Но он лишь успокаивающе положил руки мне на плечи.
— Я знаю, знаю, малыш. Раниэль-Атеро провёл глубокую пропагандистско-разъяснительную работу со мной, с примерами и наглядной агитацией. Я проникся и осознал — аакра между собственными рёбрами этому здорово способствует. Вене в танце может убить кого угодно, кроме своего риани. Даже самоуверенного, зашитого в Вероятности дарая. Я понял.
Понял — да. Но не простил. Я расслабилась, принимая хотя бы это.
Он осторожно провёл рукой по моим волосам, отводя влажные пряди от лица.
— Наконец-то ты вернулась, Антея. Мы уже начали волноваться. Думали, ты так и не решишься. Что выберешь Истощение туауте...
Не решусь жить дальше? Почему? Мне пока нельзя умирать, мне надо продержаться ещё лет двадцать...
Дикий, прерывистый вой пронзил тишину, звуки, в которых не было и не могло быть ничего человеческого. Вой существа не умирающего — но испытывающего муку, от которой смерть кажется желанной и недостижимой гаванью. Краем сознания отмечаю, что это, наверно, кричала я...
Я вспомнила.
Аррек протянул руки, но я ударила его когтями: слепо, не понимая, что делаю, движимая лишь желанием остаться одной, исчезнуть, не быть... Муж, недолго думая, сгрёб меня в охапку; обернув, точно одеялом, Вероятностями, и прижал к себе то воющее и кусающееся дикое существо, которое было мной. Какое-то время я ещё сопротивлялась, а потом сдалась, прижавшись к нему.
И рыдала, рыдала, рыдала, не имея сил остановиться, выплёскивая всё пережитое в болезненных и ранящих всхлипах.
Закончилась истерика потрясающе быстро. Подозреваю, что у организма просто не было энергии на действительно впечатляющее представление — изменения не проходят просто так даже для лучших из вене. Срочно нужно было раздобыть какой-нибудь органики, материал для дальнейших перестроек. Ух, как обтекаемо выражено! Кажется, на слово «голод» у меня до конца жизни будет аллергия...

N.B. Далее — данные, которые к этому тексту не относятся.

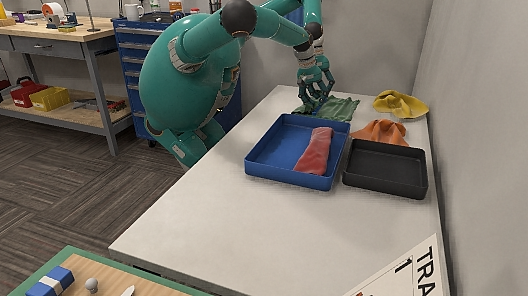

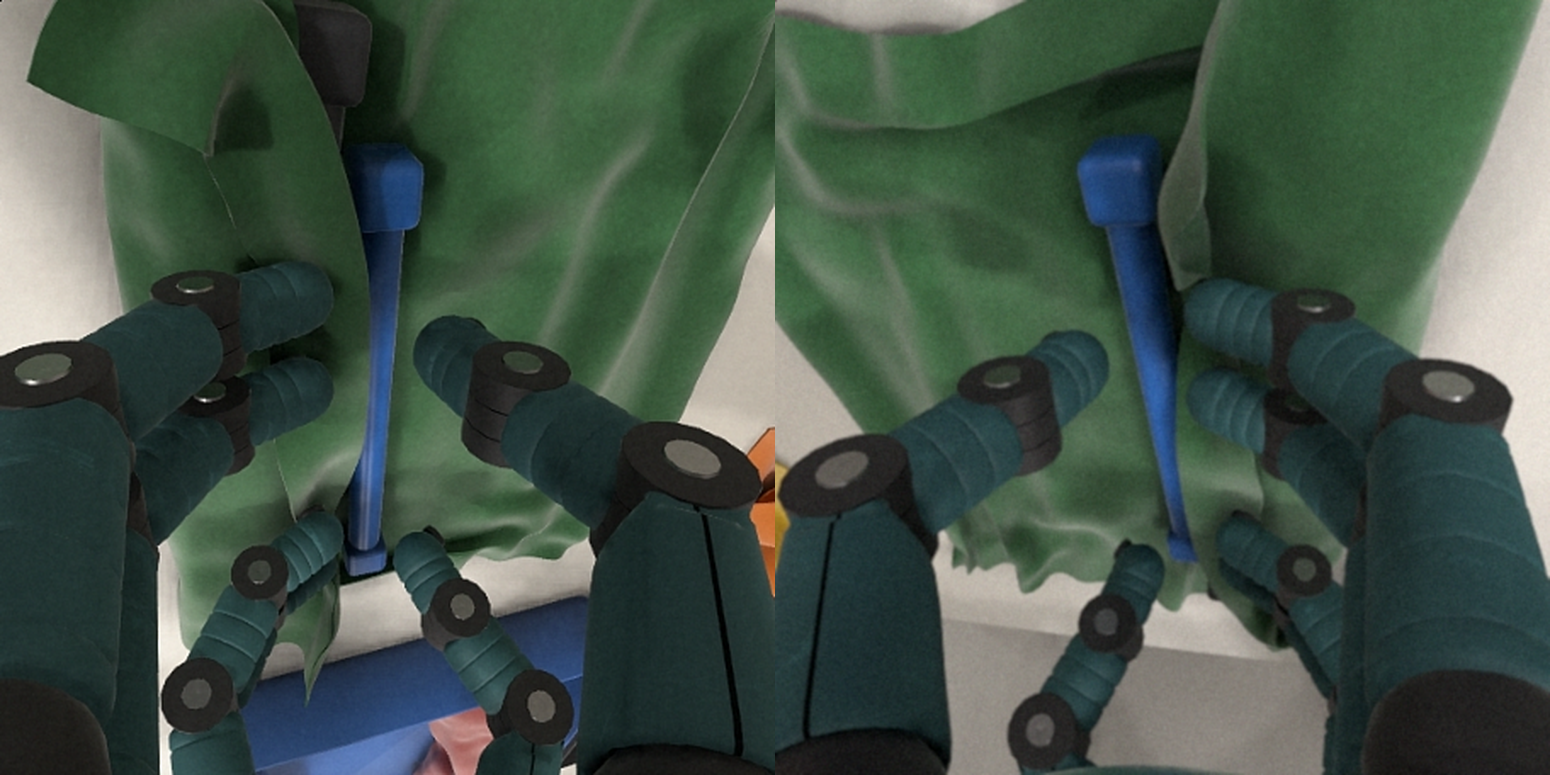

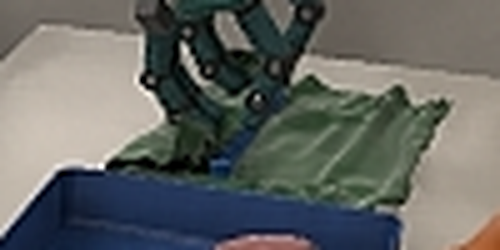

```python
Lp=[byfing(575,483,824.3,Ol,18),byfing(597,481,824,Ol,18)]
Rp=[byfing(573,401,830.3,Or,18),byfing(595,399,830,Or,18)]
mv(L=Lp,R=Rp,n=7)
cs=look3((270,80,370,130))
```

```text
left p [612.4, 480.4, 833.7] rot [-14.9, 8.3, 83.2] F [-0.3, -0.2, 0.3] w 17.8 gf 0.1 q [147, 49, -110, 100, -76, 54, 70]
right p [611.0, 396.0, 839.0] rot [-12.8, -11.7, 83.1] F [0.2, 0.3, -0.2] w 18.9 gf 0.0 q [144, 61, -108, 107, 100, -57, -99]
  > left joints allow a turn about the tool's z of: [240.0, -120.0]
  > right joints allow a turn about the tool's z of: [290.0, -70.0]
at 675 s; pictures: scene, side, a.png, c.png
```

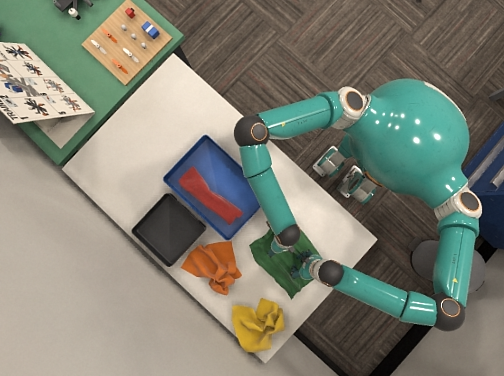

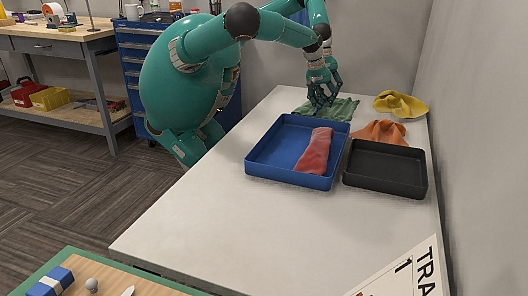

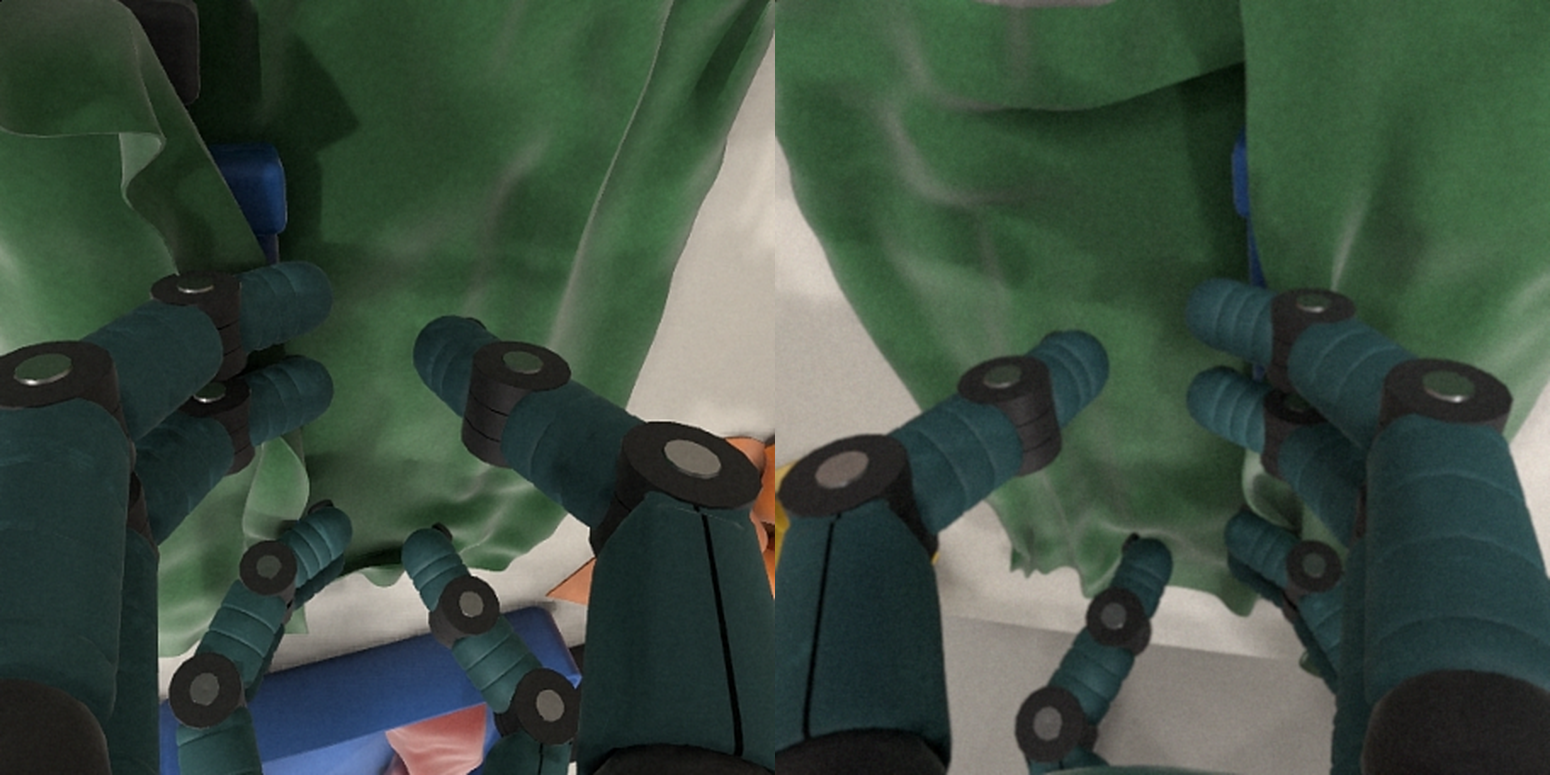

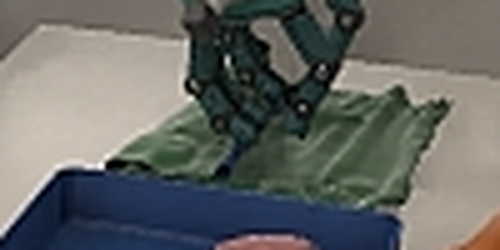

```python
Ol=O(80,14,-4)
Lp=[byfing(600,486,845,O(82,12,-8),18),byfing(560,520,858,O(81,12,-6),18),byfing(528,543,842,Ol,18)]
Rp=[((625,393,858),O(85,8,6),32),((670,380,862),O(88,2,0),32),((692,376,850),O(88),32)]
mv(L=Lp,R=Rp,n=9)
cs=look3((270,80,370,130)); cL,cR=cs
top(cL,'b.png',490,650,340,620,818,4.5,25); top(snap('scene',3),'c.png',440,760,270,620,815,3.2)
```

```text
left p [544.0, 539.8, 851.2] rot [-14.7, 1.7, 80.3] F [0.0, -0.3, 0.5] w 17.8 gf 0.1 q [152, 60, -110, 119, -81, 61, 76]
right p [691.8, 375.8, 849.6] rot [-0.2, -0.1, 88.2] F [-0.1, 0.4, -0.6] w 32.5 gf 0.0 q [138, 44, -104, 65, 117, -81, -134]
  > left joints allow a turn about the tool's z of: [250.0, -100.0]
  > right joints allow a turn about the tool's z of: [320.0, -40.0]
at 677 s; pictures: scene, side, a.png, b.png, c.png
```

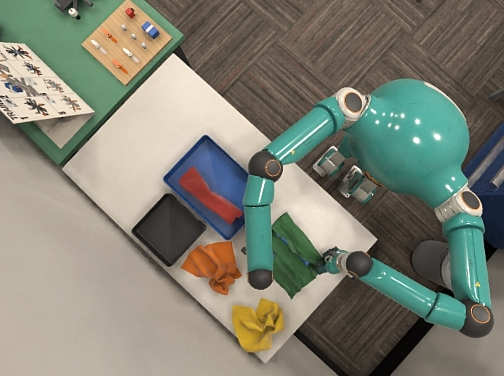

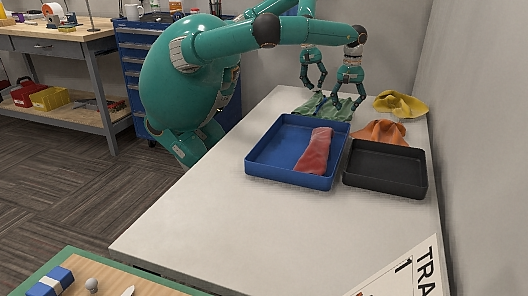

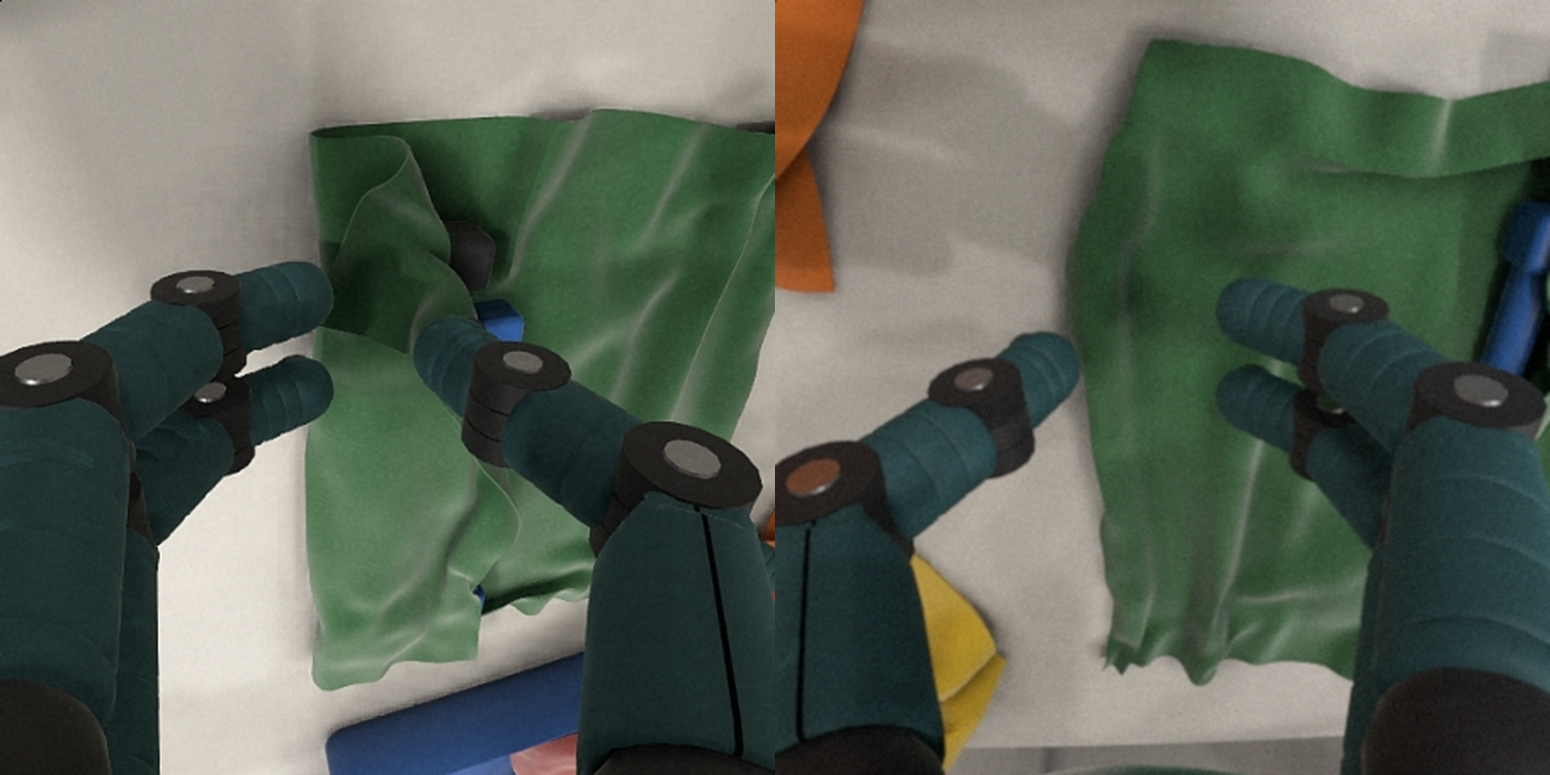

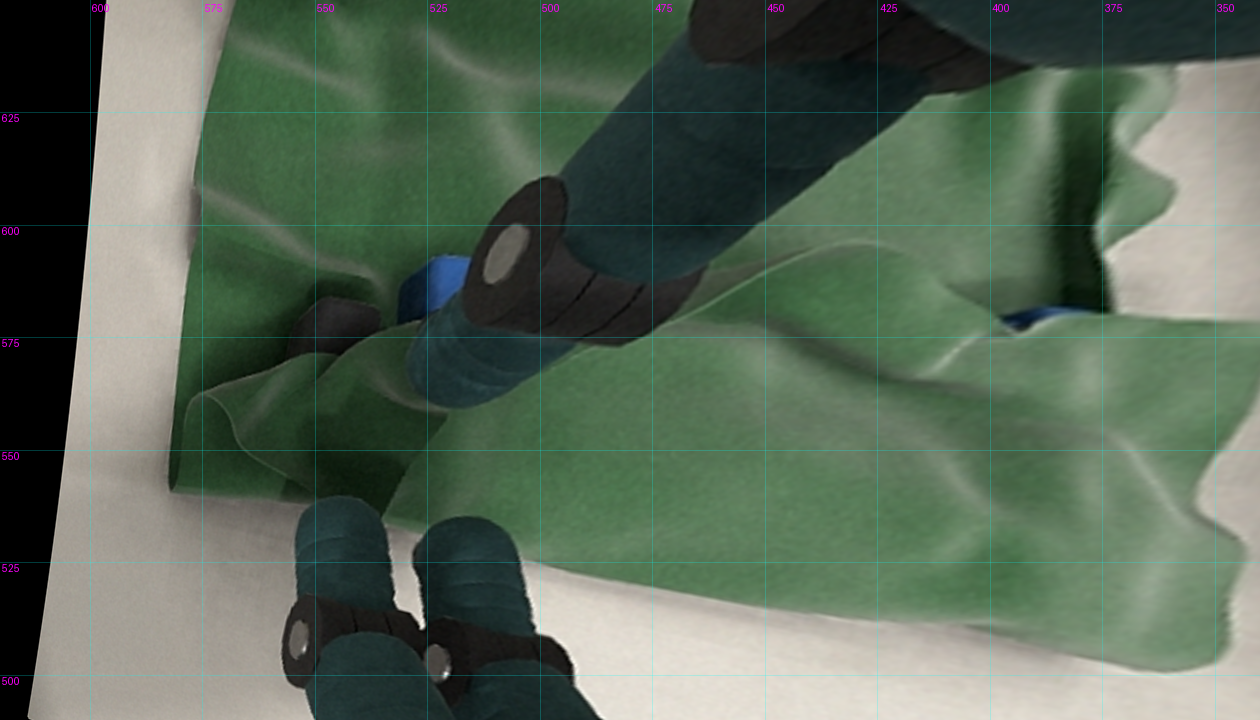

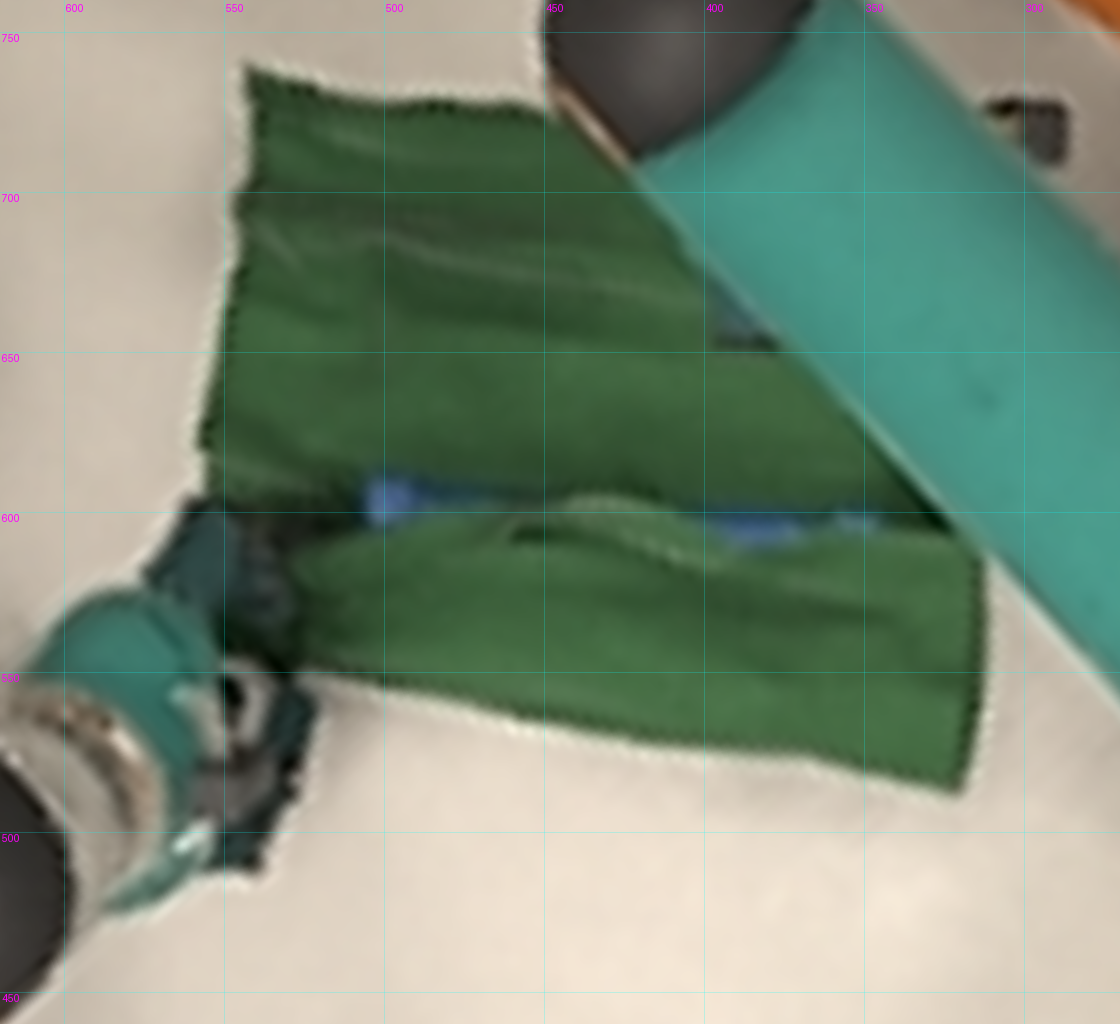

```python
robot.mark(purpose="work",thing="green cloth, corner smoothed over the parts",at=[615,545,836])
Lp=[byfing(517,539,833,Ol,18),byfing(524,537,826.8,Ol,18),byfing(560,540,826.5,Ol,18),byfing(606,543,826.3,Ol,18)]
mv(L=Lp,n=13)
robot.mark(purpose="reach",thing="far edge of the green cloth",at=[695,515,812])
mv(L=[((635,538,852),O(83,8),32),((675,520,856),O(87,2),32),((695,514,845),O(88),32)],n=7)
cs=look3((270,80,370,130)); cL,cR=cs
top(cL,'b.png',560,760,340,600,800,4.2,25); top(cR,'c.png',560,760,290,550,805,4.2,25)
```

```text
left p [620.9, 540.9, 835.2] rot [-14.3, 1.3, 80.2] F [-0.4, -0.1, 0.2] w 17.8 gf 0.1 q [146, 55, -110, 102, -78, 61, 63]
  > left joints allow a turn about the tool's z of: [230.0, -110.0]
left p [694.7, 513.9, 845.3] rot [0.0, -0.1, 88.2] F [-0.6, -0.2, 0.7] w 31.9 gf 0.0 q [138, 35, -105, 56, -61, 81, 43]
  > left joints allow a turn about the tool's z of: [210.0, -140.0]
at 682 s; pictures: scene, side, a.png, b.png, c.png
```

Аррек, всегда знавший мои нужды лучше меня самой, тут же поднёс к губам чашу с каким-то густым, горячим и очень калорийным напитком. Глаза цвета голубоватой стали были серьёзны и сухи — он всё знал.
— Мальчишка из Халиссы...
— Кесрит тор Нед’Эстро слетала и вытащила его. Ты произвела огромное впечатление на Мастерицу сновидений. Она утверждает, что ни в каком танце нельзя научиться так чувствовать реальность снов — это врождённый талант. И ещё она грозится научить тебя им пользоваться, чтобы в следующий раз ты не попалась в столь элементарную ловушку.
Элементарную, значит...
Виор, девочка...
Виортея тор Дериул, наследница клана Изменяющихся... Моя племянница, последняя из оставшихся в живых внучек моих родителей — лелеемая, оберегаемая, обожаемая. И куда более одарённая, чем я. Такая яркая, безмерно талантливая, сказочно красивая... Такая молодая. Единственная дочь Вииалы, моего министра внутренних дел... Как же мне теперь смотреть им в глаза? Ауте, за что её так? Виор, ох, Виор, как же я без тебя?
Аррек сжал мои плечи так сильно, что это было больно, без слов сочувствуя, но упорно отказываясь рвать на себе волосы.